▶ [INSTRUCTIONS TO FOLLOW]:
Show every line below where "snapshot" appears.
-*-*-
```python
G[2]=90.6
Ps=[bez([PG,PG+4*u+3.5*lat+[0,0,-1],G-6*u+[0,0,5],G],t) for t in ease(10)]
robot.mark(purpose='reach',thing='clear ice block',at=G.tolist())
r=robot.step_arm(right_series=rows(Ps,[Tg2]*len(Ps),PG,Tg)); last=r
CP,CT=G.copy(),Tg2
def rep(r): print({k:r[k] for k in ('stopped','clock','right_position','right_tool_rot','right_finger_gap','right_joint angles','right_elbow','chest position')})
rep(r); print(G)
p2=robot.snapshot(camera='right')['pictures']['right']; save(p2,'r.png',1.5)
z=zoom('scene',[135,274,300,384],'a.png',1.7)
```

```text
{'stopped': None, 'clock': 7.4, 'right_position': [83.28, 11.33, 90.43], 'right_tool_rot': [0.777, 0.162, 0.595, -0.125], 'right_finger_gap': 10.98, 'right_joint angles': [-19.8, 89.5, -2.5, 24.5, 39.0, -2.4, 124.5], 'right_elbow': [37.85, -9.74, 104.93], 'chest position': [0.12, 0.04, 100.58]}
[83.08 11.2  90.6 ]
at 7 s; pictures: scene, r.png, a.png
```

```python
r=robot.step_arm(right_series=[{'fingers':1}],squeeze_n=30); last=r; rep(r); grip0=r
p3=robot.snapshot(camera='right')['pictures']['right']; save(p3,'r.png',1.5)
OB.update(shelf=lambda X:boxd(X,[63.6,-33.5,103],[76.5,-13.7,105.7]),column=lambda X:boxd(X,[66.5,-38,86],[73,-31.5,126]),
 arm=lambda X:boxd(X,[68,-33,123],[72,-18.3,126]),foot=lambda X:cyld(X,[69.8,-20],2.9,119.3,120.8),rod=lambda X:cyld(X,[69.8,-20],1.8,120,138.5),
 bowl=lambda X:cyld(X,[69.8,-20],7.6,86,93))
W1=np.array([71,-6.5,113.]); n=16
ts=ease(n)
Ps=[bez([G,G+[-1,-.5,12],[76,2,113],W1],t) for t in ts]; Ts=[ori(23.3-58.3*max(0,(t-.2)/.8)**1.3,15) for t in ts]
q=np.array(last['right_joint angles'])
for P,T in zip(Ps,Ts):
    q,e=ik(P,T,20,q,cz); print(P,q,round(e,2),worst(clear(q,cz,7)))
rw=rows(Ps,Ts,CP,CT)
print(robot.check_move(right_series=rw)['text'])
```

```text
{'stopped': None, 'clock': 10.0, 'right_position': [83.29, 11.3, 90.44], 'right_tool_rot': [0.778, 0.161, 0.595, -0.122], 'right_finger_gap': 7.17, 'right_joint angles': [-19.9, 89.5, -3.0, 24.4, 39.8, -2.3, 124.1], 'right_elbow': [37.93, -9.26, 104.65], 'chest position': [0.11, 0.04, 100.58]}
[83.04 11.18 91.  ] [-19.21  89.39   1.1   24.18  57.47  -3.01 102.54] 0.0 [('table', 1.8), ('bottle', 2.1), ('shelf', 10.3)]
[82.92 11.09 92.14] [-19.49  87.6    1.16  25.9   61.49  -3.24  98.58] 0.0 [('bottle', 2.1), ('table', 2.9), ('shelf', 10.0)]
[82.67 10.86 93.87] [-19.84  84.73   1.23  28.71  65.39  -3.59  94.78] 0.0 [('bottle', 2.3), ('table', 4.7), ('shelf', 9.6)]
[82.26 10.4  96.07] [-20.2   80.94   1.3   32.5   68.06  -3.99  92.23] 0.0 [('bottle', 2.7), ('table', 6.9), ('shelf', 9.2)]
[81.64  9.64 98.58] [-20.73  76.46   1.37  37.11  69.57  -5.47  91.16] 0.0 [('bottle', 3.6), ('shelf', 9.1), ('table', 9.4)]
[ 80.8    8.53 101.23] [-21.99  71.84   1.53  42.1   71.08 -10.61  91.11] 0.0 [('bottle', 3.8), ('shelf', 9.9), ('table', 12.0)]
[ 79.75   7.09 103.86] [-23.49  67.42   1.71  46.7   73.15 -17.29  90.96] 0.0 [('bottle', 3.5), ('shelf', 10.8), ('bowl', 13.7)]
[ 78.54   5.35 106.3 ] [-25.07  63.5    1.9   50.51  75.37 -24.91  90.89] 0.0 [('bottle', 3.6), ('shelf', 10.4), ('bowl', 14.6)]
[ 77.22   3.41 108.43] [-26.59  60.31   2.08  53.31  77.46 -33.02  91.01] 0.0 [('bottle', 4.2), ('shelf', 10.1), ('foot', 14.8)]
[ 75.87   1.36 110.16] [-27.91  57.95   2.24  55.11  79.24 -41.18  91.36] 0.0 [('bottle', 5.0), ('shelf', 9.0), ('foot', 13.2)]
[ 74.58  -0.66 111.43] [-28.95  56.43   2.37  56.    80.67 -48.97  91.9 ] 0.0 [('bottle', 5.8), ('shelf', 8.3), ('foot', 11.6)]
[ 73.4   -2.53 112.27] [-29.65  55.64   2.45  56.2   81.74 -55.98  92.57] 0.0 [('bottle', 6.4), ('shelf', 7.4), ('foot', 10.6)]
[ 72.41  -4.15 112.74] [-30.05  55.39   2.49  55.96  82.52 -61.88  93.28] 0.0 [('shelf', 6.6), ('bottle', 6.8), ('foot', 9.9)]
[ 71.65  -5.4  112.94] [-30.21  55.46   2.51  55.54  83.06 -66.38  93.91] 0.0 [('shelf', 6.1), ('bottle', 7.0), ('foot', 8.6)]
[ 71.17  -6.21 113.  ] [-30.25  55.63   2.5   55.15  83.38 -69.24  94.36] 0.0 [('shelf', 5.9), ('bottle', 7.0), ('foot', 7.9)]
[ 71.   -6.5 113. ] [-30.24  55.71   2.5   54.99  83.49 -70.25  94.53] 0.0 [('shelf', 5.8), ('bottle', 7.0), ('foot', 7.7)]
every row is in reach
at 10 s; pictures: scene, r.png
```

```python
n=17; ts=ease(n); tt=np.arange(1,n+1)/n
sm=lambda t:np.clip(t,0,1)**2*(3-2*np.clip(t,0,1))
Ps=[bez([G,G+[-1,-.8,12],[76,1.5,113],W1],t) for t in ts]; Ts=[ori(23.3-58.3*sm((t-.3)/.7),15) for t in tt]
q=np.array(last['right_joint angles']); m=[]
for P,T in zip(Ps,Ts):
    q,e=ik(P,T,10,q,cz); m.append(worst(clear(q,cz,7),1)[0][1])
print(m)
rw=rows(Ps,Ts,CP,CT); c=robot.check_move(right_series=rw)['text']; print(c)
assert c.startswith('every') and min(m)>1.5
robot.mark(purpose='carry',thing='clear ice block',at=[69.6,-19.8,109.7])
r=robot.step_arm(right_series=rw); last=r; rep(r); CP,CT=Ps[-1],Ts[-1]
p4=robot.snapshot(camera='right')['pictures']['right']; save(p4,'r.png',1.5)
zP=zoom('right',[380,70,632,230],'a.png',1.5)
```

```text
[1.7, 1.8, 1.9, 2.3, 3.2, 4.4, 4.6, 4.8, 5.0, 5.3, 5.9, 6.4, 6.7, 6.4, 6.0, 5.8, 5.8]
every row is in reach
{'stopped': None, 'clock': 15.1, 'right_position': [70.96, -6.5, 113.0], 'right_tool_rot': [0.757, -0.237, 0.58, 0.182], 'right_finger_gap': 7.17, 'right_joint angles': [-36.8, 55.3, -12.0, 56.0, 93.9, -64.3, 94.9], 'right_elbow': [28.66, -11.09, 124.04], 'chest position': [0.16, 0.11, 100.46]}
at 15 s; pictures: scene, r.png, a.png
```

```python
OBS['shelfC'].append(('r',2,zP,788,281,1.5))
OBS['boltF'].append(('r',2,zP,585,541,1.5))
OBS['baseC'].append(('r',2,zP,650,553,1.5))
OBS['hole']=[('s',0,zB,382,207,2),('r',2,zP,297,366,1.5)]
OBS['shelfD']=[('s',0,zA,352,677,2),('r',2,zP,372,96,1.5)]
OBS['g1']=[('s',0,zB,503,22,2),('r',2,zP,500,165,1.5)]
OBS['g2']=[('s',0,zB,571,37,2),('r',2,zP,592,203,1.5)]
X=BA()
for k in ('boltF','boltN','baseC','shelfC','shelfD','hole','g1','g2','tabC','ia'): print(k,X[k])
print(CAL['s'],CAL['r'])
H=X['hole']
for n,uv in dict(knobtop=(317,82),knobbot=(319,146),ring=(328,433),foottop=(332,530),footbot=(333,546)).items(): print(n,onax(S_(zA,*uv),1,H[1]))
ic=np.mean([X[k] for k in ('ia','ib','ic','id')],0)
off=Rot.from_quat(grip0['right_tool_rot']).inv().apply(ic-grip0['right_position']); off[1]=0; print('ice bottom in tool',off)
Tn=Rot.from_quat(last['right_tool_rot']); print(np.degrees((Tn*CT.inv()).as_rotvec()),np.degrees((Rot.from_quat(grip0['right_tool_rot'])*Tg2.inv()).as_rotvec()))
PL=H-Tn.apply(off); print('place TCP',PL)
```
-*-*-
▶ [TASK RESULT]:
p2=robot.snapshot(camera='right')['pictures']['right']; save(p2,'r.png',1.5)
p3=robot.snapshot(camera='right')['pictures']['right']; save(p3,'r.png',1.5)
p4=robot.snapshot(camera='right')['pictures']['right']; save(p4,'r.png',1.5)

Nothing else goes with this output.